In Iraq he was not alone in thinking of the past. Along the river valleys the old cities had been excavated – Warka, Nineveh, Nippur – Europeans camped among the cane-brakes. The whole world, Daniel thought, was digging for its past. Beside the tea glass lay an old-fashioned watch chain. It was not so far away that he could not have touched it, if he chose. Later he would pick it up and put it on. Not yet.
He lay turn
ed towards the window. Tamarisks flowered in the garden outside. He recalled the ways in which his time had pivoted away from him. How his life had changed in small instances, sleights of hand, almost without his knowing it. The jar waiting to be cracked open. Fellow and his brother, dancing. The Three Brethren, placed on a table between his aged hands.
May, 1837. Hardwick Place quietened. The dock trade carriages passed with their windows shut and the curtains hooked down, as if the rank air smelt purer in darkness. It was the eleventh, a Thursday, before Daniel saw a business close for good. He was surprised it took so long.
He opened the shop blinds at dawn, and saw Matthew Lawrence the salt-bathmaker across the road. A cart was drawn up outside his showroom. Matthew and his son were loading up what they could before the creditors arrived, Martha the streetchild watching dumbly on the pavement. The bathmaker’s smallest daughter was already sitting in the cart, a letter rack in one hand and a milk jug in the other.

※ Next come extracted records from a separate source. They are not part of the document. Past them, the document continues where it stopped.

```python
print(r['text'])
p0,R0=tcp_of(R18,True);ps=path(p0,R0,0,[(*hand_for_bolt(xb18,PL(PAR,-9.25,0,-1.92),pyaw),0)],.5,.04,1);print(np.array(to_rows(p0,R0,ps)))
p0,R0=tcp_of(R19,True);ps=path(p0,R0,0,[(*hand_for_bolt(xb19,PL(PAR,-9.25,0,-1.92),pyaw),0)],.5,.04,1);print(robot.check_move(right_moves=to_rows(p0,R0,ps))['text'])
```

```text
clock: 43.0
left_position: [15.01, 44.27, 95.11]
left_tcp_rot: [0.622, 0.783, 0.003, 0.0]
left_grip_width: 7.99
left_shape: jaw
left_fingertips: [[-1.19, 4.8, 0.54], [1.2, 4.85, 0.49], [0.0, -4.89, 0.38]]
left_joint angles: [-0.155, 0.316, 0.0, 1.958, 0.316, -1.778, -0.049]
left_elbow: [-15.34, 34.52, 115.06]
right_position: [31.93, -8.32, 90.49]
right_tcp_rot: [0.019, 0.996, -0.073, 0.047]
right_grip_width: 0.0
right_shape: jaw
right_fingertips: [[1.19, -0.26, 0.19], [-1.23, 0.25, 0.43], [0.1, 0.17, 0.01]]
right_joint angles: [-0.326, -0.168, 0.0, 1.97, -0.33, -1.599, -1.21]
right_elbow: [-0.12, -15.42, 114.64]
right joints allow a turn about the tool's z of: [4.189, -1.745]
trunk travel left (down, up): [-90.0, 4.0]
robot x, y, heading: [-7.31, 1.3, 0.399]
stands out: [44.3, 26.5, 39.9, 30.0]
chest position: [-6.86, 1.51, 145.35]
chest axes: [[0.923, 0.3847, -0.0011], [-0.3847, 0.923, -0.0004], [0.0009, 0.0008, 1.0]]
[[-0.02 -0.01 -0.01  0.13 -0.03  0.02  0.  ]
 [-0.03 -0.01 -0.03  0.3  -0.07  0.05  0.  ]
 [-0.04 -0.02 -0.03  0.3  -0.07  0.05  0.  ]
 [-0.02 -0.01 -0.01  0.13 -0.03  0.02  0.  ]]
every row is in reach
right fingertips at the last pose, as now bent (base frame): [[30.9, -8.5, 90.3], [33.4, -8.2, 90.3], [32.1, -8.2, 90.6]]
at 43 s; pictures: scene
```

Only once they were safely away did Daniel close the blinds again. He tried to imagine what he would take, given the chance. The gloom of cabinets and counter, waiting for daylight. The rows of jewels, silver and Vauxhall glass, waiting to be wanted. They were nothing without want. Daniel would have left them if he could.
At the end of the day he took the jewellery from its displays, piece by piece, and locked it in a metal case bought cheap at the docks. When it was done he sat at the counter with the books. Taking stock of the hours already passed. It was dusk when Jane came in. She leaned at the door, watching him, while he lit a candle and went back to work.
‘Are you thirsty?’
He glanced up at her voice. Her head was relaxed back against the wall, the neck exposed. The eyes waiting for him to look. ‘Because if you are I can make you up something.’
‘No.’ He smiled. ‘Thank you all the same.’
She pushed herself upright and came over. Standing beside him as he wrote. Income and spending. Tax and gross. The smell of alcohol was warm on her skin, and with it something stronger and almost foetid. Perfume or smoked opium. ‘No. You are too busy for me, Mister Levy. I can see that. Not like your brother. You are a different kind of man. Do you enjoy this?’ She tapped the accounts. Daniel raised the pen. Closed the book.
‘No.’
‘No. Why do you do it?’
He could feel her now, the way her skin gave off heat. My brother’s woman, he thought. He sat back. The reek of her breath reached him. A tooth gone rotten. A carriage went past outside, its hoofbeats hollow in the dusk. ‘My brother makes jewels. I sell them. The why of it is my own business.’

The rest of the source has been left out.